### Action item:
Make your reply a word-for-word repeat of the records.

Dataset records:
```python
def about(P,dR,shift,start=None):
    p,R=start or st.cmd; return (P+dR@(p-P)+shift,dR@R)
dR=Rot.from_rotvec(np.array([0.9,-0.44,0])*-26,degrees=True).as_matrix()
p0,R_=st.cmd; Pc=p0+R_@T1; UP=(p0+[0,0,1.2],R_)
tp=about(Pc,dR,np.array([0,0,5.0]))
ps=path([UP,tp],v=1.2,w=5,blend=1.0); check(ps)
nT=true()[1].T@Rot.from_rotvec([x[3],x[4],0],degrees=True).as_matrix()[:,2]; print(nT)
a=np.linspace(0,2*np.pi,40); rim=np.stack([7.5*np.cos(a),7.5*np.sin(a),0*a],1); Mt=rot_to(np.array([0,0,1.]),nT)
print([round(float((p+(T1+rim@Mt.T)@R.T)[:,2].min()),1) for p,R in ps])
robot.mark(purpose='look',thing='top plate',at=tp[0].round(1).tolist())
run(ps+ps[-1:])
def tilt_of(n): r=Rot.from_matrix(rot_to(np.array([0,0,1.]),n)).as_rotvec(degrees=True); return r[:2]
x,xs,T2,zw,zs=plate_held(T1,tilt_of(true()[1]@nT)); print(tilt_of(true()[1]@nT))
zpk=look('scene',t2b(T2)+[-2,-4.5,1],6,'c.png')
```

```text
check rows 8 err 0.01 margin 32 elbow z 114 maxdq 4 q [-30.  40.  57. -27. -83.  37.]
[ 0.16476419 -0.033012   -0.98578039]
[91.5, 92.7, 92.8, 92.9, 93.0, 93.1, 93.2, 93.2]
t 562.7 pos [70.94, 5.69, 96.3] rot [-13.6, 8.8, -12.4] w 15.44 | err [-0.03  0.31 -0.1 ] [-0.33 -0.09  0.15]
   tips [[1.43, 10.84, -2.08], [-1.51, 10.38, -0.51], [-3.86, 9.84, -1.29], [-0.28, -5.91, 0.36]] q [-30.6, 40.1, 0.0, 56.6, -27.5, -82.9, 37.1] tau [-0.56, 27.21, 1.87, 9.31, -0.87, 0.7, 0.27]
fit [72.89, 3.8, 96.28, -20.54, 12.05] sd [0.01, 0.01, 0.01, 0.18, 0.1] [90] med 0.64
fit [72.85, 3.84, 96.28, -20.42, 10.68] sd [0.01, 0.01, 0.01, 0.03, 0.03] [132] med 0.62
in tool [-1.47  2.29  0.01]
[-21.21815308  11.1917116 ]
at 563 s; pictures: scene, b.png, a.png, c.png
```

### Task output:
```python
def about(P,dR,shift,start=None):
    p,R=start or st.cmd; return (P+dR@(p-P)+shift,dR@R)
dR=Rot.from_rotvec(np.array([0.9,-0.44,0])*-26,degrees=True).as_matrix()
p0,R_=st.cmd; Pc=p0+R_@T1; UP=(p0+[0,0,1.2],R_)
tp=about(Pc,dR,np.array([0,0,5.0]))
ps=path([UP,tp],v=1.2,w=5,blend=1.0); check(ps)
nT=true()[1].T@Rot.from_rotvec([x[3],x[4],0],degrees=True).as_matrix()[:,2]; print(nT)
a=np.linspace(0,2*np.pi,40); rim=np.stack([7.5*np.cos(a),7.5*np.sin(a),0*a],1); Mt=rot_to(np.array([0,0,1.]),nT)
print([round(float((p+(T1+rim@Mt.T)@R.T)[:,2].min()),1) for p,R in ps])
robot.mark(purpose='look',thing='top plate',at=tp[0].round(1).tolist())
run(ps+ps[-1:])
def tilt_of(n): r=Rot.from_matrix(rot_to(np.array([0,0,1.]),n)).as_rotvec(degrees=True); return r[:2]
x,xs,T2,zw,zs=plate_held(T1,tilt_of(true()[1]@nT)); print(tilt_of(true()[1]@nT))
zpk=look('scene',t2b(T2)+[-2,-4.5,1],6,'c.png')
```

```text
check rows 8 err 0.01 margin 32 elbow z 114 maxdq 4 q [-30.  40.  57. -27. -83.  37.]
[ 0.16476419 -0.033012   -0.98578039]
[91.5, 92.7, 92.8, 92.9, 93.0, 93.1, 93.2, 93.2]
t 562.7 pos [70.94, 5.69, 96.3] rot [-13.6, 8.8, -12.4] w 15.44 | err [-0.03  0.31 -0.1 ] [-0.33 -0.09  0.15]
   tips [[1.43, 10.84, -2.08], [-1.51, 10.38, -0.51], [-3.86, 9.84, -1.29], [-0.28, -5.91, 0.36]] q [-30.6, 40.1, 0.0, 56.6, -27.5, -82.9, 37.1] tau [-0.56, 27.21, 1.87, 9.31, -0.87, 0.7, 0.27]
fit [72.89, 3.8, 96.28, -20.54, 12.05] sd [0.01, 0.01, 0.01, 0.18, 0.1] [90] med 0.64
fit [72.85, 3.84, 96.28, -20.42, 10.68] sd [0.01, 0.01, 0.01, 0.03, 0.03] [132] med 0.62
in tool [-1.47  2.29  0.01]
[-21.21815308  11.1917116 ]
at 563 s; pictures: scene, b.png, a.png, c.png
```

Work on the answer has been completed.